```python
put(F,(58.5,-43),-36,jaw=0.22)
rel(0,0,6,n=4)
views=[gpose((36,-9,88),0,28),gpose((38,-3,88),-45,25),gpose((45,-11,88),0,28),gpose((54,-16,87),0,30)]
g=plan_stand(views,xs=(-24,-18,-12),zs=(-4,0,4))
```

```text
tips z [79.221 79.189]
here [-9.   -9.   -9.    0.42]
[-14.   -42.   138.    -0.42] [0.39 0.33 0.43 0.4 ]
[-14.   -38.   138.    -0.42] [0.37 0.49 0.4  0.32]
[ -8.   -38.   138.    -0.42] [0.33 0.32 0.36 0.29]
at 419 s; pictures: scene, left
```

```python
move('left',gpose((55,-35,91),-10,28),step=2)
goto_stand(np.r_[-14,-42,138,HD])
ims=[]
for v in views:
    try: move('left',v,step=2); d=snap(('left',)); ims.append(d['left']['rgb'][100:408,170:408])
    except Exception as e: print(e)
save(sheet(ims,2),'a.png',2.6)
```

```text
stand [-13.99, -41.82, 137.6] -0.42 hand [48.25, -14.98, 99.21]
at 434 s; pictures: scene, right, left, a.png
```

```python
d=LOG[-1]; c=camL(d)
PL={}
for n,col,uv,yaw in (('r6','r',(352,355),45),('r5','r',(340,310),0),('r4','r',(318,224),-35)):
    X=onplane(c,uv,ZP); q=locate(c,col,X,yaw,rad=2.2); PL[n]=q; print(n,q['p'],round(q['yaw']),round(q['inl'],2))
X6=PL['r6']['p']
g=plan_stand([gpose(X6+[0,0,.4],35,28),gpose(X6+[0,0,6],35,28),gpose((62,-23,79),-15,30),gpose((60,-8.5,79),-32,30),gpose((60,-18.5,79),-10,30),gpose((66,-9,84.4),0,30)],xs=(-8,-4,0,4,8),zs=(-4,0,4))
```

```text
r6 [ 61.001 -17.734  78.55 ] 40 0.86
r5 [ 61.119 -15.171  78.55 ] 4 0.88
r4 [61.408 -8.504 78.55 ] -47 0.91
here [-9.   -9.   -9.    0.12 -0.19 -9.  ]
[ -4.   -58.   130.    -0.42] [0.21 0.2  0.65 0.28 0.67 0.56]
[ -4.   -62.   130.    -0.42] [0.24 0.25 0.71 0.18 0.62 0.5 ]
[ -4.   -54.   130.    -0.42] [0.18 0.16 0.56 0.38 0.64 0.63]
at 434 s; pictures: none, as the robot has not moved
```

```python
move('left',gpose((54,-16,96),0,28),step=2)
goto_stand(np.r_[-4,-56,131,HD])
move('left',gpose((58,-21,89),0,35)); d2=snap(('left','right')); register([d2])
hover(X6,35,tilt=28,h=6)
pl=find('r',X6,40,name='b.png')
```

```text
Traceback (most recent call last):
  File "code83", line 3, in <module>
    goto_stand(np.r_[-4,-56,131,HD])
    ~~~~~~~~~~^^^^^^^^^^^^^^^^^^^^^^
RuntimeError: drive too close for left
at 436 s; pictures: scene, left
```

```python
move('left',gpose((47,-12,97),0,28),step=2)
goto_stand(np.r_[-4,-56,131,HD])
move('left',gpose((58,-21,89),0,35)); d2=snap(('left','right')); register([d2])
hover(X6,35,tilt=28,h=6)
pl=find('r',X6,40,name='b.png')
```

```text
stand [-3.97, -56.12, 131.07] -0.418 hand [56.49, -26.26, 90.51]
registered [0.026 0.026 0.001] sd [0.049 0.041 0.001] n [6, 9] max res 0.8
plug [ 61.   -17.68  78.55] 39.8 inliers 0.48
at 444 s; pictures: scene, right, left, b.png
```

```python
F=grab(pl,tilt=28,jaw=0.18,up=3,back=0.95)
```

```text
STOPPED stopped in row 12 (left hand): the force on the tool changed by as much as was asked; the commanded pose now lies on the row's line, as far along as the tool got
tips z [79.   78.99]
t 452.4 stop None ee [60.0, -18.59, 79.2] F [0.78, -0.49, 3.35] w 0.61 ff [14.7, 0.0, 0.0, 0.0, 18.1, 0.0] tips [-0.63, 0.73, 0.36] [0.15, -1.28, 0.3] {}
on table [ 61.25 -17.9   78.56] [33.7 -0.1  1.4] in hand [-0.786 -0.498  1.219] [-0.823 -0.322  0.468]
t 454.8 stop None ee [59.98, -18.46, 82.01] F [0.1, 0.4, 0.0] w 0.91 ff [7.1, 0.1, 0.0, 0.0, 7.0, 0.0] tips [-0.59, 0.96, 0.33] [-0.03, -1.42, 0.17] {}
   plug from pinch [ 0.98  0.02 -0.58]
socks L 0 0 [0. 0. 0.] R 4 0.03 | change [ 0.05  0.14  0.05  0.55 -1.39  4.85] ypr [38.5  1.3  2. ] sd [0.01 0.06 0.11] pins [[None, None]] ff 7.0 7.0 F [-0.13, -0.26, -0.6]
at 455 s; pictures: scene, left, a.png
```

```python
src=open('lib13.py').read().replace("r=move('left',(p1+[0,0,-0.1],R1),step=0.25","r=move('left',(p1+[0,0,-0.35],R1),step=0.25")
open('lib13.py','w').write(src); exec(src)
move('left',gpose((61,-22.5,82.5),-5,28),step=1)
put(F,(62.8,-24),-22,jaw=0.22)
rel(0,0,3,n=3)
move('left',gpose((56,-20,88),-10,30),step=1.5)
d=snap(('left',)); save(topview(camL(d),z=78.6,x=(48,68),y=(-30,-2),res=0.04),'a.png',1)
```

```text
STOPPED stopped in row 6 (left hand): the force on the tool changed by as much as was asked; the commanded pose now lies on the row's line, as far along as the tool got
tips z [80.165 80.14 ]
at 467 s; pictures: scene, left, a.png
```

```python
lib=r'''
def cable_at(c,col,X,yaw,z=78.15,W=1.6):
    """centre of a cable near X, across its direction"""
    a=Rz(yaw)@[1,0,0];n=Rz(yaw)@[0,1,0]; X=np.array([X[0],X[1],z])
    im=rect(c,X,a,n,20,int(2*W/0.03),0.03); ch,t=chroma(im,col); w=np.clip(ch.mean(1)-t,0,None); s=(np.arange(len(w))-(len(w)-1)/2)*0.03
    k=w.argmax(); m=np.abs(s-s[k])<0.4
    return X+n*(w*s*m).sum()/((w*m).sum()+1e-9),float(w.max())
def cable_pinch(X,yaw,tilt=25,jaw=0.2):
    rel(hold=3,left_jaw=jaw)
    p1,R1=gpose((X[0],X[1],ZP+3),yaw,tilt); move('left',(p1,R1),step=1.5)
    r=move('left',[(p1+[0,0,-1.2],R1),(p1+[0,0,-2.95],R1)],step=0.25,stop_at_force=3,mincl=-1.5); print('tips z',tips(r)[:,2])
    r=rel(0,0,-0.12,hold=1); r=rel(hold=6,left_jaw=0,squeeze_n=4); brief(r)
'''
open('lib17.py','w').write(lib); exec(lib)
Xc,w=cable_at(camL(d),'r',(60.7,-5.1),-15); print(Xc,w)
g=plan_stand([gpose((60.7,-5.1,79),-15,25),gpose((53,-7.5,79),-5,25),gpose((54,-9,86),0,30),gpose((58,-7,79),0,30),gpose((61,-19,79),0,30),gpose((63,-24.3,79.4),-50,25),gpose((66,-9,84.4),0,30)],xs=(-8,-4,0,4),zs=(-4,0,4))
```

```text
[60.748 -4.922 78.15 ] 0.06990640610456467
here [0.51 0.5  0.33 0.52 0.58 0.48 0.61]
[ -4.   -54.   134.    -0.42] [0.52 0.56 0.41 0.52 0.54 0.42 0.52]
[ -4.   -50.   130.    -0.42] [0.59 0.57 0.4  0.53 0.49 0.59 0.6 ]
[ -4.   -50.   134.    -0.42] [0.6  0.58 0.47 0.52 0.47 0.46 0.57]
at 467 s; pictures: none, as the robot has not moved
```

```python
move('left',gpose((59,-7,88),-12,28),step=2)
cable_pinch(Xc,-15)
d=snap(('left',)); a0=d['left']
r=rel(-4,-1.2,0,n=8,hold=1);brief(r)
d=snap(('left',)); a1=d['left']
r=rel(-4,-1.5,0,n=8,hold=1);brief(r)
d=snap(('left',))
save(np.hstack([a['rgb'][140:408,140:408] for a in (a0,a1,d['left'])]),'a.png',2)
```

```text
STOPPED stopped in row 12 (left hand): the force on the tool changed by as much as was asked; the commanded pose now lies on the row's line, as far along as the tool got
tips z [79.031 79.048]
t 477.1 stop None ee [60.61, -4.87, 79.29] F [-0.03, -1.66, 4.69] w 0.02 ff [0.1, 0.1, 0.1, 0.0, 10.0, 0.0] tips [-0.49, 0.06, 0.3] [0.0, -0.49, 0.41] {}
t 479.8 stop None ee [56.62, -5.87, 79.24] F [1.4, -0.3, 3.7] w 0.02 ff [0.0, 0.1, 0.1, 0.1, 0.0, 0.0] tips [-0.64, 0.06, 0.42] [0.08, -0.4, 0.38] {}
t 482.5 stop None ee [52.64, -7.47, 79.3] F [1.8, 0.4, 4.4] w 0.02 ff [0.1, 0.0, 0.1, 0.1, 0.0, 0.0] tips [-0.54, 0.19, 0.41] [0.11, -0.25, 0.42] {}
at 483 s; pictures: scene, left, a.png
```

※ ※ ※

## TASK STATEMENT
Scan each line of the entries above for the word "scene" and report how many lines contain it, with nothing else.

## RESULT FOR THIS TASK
7